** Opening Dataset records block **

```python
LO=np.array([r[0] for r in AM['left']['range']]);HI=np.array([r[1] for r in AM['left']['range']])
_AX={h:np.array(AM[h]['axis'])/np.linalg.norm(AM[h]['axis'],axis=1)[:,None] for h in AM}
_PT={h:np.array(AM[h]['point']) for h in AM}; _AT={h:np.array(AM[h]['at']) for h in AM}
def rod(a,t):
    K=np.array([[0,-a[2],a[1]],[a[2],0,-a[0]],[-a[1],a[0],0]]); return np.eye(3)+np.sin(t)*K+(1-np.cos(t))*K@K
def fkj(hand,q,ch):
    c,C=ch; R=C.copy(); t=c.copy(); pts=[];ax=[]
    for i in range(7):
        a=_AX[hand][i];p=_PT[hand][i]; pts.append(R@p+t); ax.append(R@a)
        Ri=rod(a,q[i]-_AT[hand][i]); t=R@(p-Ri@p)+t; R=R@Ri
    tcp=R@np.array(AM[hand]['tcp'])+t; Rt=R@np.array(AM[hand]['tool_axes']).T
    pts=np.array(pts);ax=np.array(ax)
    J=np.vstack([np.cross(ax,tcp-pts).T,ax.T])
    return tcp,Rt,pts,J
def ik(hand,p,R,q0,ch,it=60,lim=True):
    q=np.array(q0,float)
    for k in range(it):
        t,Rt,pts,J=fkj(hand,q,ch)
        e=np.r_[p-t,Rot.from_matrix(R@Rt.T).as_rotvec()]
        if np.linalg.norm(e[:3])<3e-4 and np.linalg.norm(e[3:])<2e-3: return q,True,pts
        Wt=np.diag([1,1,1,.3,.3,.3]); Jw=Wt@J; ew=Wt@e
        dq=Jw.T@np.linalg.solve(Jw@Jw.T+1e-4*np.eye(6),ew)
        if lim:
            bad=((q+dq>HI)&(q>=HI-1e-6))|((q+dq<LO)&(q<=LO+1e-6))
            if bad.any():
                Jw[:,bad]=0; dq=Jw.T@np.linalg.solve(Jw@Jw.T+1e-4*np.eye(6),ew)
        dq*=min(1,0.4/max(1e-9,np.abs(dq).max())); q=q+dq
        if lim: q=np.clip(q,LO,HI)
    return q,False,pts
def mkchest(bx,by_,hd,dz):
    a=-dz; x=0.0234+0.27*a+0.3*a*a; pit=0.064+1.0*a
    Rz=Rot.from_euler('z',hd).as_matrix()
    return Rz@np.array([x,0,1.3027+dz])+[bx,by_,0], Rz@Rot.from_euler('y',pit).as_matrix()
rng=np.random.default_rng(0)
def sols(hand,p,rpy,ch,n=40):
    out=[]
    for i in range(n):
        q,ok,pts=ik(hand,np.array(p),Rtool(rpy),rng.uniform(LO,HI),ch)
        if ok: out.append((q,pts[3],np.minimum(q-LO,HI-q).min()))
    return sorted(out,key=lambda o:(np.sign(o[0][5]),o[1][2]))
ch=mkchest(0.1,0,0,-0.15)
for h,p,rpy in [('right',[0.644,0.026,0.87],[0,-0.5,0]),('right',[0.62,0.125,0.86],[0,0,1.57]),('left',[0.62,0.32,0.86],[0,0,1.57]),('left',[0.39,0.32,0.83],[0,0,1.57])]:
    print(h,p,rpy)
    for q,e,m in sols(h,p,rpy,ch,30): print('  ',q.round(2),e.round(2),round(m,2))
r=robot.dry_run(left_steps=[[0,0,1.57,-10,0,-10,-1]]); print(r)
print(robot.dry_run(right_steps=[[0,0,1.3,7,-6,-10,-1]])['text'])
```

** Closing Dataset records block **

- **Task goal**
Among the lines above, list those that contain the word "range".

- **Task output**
LO=np.array([r[0] for r in AM['left']['range']]);HI=np.array([r[1] for r in AM['left']['range']])
    for i in range(7):
    for k in range(it):
    for i in range(n):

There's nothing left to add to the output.